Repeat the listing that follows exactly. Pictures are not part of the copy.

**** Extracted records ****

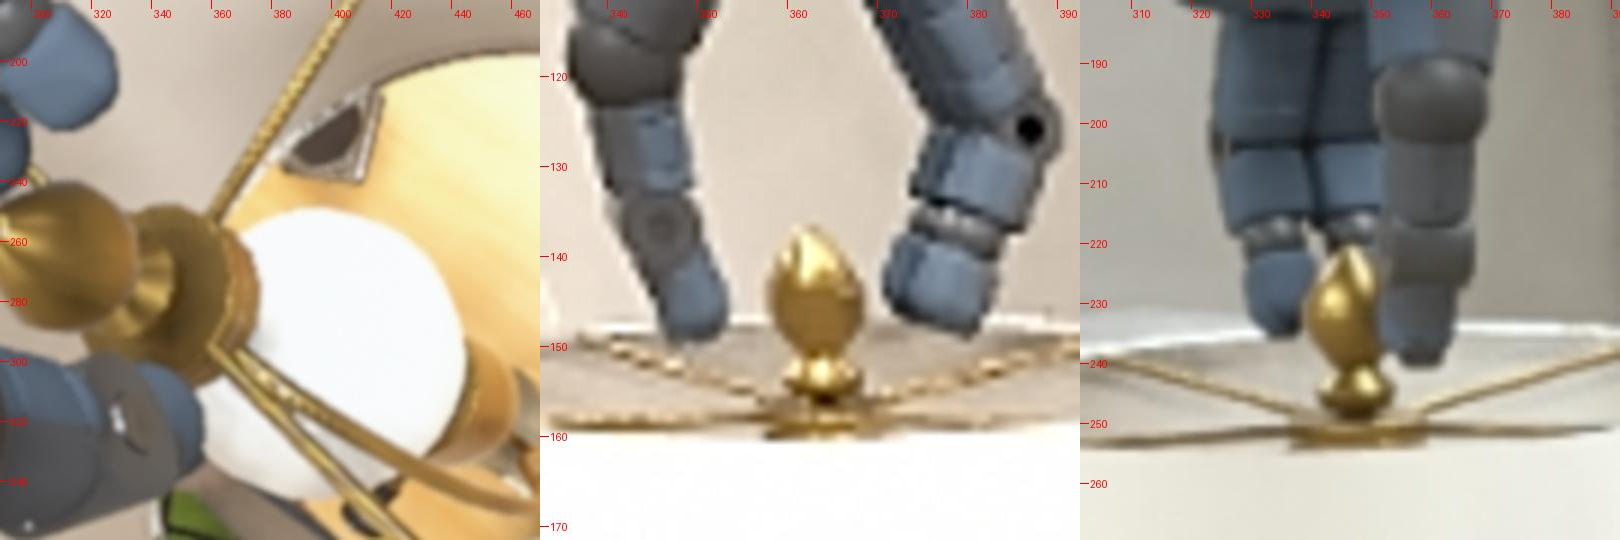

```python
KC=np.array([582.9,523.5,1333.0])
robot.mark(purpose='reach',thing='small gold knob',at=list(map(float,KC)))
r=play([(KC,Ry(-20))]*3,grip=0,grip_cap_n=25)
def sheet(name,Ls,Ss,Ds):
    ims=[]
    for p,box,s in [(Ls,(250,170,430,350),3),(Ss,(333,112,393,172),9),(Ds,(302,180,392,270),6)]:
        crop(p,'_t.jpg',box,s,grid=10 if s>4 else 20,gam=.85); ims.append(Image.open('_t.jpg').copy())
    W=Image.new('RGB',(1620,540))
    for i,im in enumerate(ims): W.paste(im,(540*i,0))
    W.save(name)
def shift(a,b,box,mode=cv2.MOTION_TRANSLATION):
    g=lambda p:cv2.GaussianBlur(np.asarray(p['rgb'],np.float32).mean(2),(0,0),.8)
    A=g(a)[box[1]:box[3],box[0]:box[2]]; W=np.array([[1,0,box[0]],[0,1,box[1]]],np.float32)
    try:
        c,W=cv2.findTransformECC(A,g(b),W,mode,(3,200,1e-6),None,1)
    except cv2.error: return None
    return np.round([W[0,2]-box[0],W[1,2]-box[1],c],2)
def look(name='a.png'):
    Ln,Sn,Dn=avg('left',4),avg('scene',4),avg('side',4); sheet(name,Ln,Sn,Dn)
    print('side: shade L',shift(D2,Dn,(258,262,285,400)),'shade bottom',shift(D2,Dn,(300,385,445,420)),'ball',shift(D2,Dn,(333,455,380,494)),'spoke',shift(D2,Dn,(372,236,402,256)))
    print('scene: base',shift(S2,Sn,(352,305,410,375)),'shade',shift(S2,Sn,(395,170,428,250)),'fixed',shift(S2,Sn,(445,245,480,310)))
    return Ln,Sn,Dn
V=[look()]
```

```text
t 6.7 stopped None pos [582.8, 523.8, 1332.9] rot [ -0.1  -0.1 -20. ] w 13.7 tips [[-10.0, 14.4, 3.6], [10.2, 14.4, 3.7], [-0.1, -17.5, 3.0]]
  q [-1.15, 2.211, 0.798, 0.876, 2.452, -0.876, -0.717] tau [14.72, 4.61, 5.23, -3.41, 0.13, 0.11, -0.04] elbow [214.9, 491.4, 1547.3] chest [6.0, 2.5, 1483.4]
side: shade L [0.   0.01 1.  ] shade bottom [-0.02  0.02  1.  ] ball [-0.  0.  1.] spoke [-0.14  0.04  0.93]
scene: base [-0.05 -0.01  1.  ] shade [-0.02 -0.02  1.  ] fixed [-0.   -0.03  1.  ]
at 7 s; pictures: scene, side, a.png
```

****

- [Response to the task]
```python
KC=np.array([582.9,523.5,1333.0])
robot.mark(purpose='reach',thing='small gold knob',at=list(map(float,KC)))
r=play([(KC,Ry(-20))]*3,grip=0,grip_cap_n=25)
def sheet(name,Ls,Ss,Ds):
    ims=[]
    for p,box,s in [(Ls,(250,170,430,350),3),(Ss,(333,112,393,172),9),(Ds,(302,180,392,270),6)]:
        crop(p,'_t.jpg',box,s,grid=10 if s>4 else 20,gam=.85); ims.append(Image.open('_t.jpg').copy())
    W=Image.new('RGB',(1620,540))
    for i,im in enumerate(ims): W.paste(im,(540*i,0))
    W.save(name)
def shift(a,b,box,mode=cv2.MOTION_TRANSLATION):
    g=lambda p:cv2.GaussianBlur(np.asarray(p['rgb'],np.float32).mean(2),(0,0),.8)
    A=g(a)[box[1]:box[3],box[0]:box[2]]; W=np.array([[1,0,box[0]],[0,1,box[1]]],np.float32)
    try:
        c,W=cv2.findTransformECC(A,g(b),W,mode,(3,200,1e-6),None,1)
    except cv2.error: return None
    return np.round([W[0,2]-box[0],W[1,2]-box[1],c],2)
def look(name='a.png'):
    Ln,Sn,Dn=avg('left',4),avg('scene',4),avg('side',4); sheet(name,Ln,Sn,Dn)
    print('side: shade L',shift(D2,Dn,(258,262,285,400)),'shade bottom',shift(D2,Dn,(300,385,445,420)),'ball',shift(D2,Dn,(333,455,380,494)),'spoke',shift(D2,Dn,(372,236,402,256)))
    print('scene: base',shift(S2,Sn,(352,305,410,375)),'shade',shift(S2,Sn,(395,170,428,250)),'fixed',shift(S2,Sn,(445,245,480,310)))
    return Ln,Sn,Dn
V=[look()]
```

```text
t 6.7 stopped None pos [582.8, 523.8, 1332.9] rot [ -0.1  -0.1 -20. ] w 13.7 tips [[-10.0, 14.4, 3.6], [10.2, 14.4, 3.7], [-0.1, -17.5, 3.0]]
  q [-1.15, 2.211, 0.798, 0.876, 2.452, -0.876, -0.717] tau [14.72, 4.61, 5.23, -3.41, 0.13, 0.11, -0.04] elbow [214.9, 491.4, 1547.3] chest [6.0, 2.5, 1483.4]
side: shade L [0.   0.01 1.  ] shade bottom [-0.02  0.02  1.  ] ball [-0.  0.  1.] spoke [-0.14  0.04  0.93]
scene: base [-0.05 -0.01  1.  ] shade [-0.02 -0.02  1.  ] fixed [-0.   -0.03  1.  ]
at 7 s; pictures: scene, side, a.png
```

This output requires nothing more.